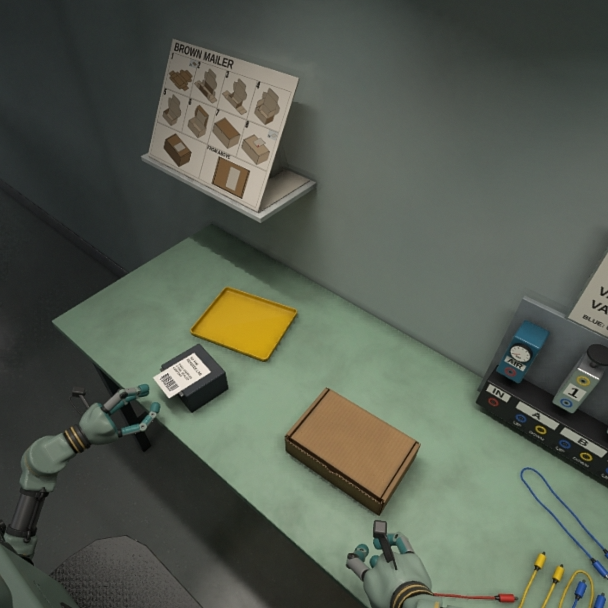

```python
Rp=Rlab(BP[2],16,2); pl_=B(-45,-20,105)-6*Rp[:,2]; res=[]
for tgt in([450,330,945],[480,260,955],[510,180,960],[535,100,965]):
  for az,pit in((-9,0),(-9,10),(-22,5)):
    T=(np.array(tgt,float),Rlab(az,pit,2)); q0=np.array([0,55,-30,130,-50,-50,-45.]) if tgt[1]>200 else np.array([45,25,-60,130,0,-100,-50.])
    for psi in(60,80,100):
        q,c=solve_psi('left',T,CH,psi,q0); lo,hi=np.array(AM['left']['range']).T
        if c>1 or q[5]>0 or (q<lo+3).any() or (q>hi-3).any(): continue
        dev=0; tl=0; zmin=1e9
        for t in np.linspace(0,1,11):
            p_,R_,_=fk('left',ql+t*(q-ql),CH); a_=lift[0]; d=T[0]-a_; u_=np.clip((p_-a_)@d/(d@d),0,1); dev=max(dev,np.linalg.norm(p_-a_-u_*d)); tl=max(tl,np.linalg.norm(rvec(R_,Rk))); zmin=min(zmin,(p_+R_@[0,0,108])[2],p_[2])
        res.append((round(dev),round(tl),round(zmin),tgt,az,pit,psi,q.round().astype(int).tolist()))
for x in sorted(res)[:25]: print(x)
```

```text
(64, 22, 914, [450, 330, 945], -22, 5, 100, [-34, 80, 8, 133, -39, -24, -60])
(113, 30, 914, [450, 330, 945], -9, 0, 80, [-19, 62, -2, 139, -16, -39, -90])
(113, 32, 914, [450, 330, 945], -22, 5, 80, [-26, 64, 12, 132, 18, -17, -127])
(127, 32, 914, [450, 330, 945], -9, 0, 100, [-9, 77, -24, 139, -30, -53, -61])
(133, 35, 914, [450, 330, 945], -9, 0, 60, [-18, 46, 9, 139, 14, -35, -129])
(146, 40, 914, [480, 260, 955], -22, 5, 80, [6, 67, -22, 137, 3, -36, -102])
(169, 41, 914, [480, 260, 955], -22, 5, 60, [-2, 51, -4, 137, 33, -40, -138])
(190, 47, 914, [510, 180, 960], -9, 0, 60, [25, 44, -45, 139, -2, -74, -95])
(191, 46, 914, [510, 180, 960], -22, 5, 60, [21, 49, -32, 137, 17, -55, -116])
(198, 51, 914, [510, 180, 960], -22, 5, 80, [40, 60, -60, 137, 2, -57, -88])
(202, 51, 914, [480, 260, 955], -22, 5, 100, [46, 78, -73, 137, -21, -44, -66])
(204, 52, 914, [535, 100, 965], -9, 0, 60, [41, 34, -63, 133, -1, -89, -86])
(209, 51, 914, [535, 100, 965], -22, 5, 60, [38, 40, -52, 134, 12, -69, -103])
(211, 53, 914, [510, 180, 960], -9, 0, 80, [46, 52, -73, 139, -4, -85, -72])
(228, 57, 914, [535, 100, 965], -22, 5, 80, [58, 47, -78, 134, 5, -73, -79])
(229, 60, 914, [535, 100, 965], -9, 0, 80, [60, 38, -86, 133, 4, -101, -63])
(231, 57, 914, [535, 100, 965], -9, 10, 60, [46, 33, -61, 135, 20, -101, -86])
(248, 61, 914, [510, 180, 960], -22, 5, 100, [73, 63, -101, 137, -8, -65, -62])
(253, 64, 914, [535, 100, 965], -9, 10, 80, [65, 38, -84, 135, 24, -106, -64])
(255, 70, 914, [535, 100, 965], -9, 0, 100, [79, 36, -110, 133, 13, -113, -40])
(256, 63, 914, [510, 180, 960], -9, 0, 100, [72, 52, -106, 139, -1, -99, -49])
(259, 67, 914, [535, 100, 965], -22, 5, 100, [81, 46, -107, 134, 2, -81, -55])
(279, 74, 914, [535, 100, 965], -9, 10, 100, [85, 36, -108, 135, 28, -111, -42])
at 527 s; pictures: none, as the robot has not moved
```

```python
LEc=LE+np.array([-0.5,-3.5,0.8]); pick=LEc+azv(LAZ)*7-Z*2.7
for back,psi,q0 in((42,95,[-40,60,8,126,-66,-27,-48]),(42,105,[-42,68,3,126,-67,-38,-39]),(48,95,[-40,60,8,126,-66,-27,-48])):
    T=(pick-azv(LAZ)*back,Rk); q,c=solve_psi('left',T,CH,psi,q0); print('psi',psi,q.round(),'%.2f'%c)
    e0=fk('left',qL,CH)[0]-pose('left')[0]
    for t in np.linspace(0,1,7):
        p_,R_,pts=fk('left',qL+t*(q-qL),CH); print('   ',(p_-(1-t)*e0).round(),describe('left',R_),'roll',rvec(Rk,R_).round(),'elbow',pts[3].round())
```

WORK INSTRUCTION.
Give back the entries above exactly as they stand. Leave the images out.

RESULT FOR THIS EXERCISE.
```python
Rp=Rlab(BP[2],16,2); pl_=B(-45,-20,105)-6*Rp[:,2]; res=[]
for tgt in([450,330,945],[480,260,955],[510,180,960],[535,100,965]):
  for az,pit in((-9,0),(-9,10),(-22,5)):
    T=(np.array(tgt,float),Rlab(az,pit,2)); q0=np.array([0,55,-30,130,-50,-50,-45.]) if tgt[1]>200 else np.array([45,25,-60,130,0,-100,-50.])
    for psi in(60,80,100):
        q,c=solve_psi('left',T,CH,psi,q0); lo,hi=np.array(AM['left']['range']).T
        if c>1 or q[5]>0 or (q<lo+3).any() or (q>hi-3).any(): continue
        dev=0; tl=0; zmin=1e9
        for t in np.linspace(0,1,11):
            p_,R_,_=fk('left',ql+t*(q-ql),CH); a_=lift[0]; d=T[0]-a_; u_=np.clip((p_-a_)@d/(d@d),0,1); dev=max(dev,np.linalg.norm(p_-a_-u_*d)); tl=max(tl,np.linalg.norm(rvec(R_,Rk))); zmin=min(zmin,(p_+R_@[0,0,108])[2],p_[2])
        res.append((round(dev),round(tl),round(zmin),tgt,az,pit,psi,q.round().astype(int).tolist()))
for x in sorted(res)[:25]: print(x)
```

```text
(64, 22, 914, [450, 330, 945], -22, 5, 100, [-34, 80, 8, 133, -39, -24, -60])
(113, 30, 914, [450, 330, 945], -9, 0, 80, [-19, 62, -2, 139, -16, -39, -90])
(113, 32, 914, [450, 330, 945], -22, 5, 80, [-26, 64, 12, 132, 18, -17, -127])
(127, 32, 914, [450, 330, 945], -9, 0, 100, [-9, 77, -24, 139, -30, -53, -61])
(133, 35, 914, [450, 330, 945], -9, 0, 60, [-18, 46, 9, 139, 14, -35, -129])
(146, 40, 914, [480, 260, 955], -22, 5, 80, [6, 67, -22, 137, 3, -36, -102])
(169, 41, 914, [480, 260, 955], -22, 5, 60, [-2, 51, -4, 137, 33, -40, -138])
(190, 47, 914, [510, 180, 960], -9, 0, 60, [25, 44, -45, 139, -2, -74, -95])
(191, 46, 914, [510, 180, 960], -22, 5, 60, [21, 49, -32, 137, 17, -55, -116])
(198, 51, 914, [510, 180, 960], -22, 5, 80, [40, 60, -60, 137, 2, -57, -88])
(202, 51, 914, [480, 260, 955], -22, 5, 100, [46, 78, -73, 137, -21, -44, -66])
(204, 52, 914, [535, 100, 965], -9, 0, 60, [41, 34, -63, 133, -1, -89, -86])
(209, 51, 914, [535, 100, 965], -22, 5, 60, [38, 40, -52, 134, 12, -69, -103])
(211, 53, 914, [510, 180, 960], -9, 0, 80, [46, 52, -73, 139, -4, -85, -72])
(228, 57, 914, [535, 100, 965], -22, 5, 80, [58, 47, -78, 134, 5, -73, -79])
(229, 60, 914, [535, 100, 965], -9, 0, 80, [60, 38, -86, 133, 4, -101, -63])
(231, 57, 914, [535, 100, 965], -9, 10, 60, [46, 33, -61, 135, 20, -101, -86])
(248, 61, 914, [510, 180, 960], -22, 5, 100, [73, 63, -101, 137, -8, -65, -62])
(253, 64, 914, [535, 100, 965], -9, 10, 80, [65, 38, -84, 135, 24, -106, -64])
(255, 70, 914, [535, 100, 965], -9, 0, 100, [79, 36, -110, 133, 13, -113, -40])
(256, 63, 914, [510, 180, 960], -9, 0, 100, [72, 52, -106, 139, -1, -99, -49])
(259, 67, 914, [535, 100, 965], -22, 5, 100, [81, 46, -107, 134, 2, -81, -55])
(279, 74, 914, [535, 100, 965], -9, 10, 100, [85, 36, -108, 135, 28, -111, -42])
at 527 s; pictures: none, as the robot has not moved
```

```python
LEc=LE+np.array([-0.5,-3.5,0.8]); pick=LEc+azv(LAZ)*7-Z*2.7
for back,psi,q0 in((42,95,[-40,60,8,126,-66,-27,-48]),(42,105,[-42,68,3,126,-67,-38,-39]),(48,95,[-40,60,8,126,-66,-27,-48])):
    T=(pick-azv(LAZ)*back,Rk); q,c=solve_psi('left',T,CH,psi,q0); print('psi',psi,q.round(),'%.2f'%c)
    e0=fk('left',qL,CH)[0]-pose('left')[0]
    for t in np.linspace(0,1,7):
        p_,R_,pts=fk('left',qL+t*(q-qL),CH); print('   ',(p_-(1-t)*e0).round(),describe('left',R_),'roll',rvec(Rk,R_).round(),'elbow',pts[3].round())
```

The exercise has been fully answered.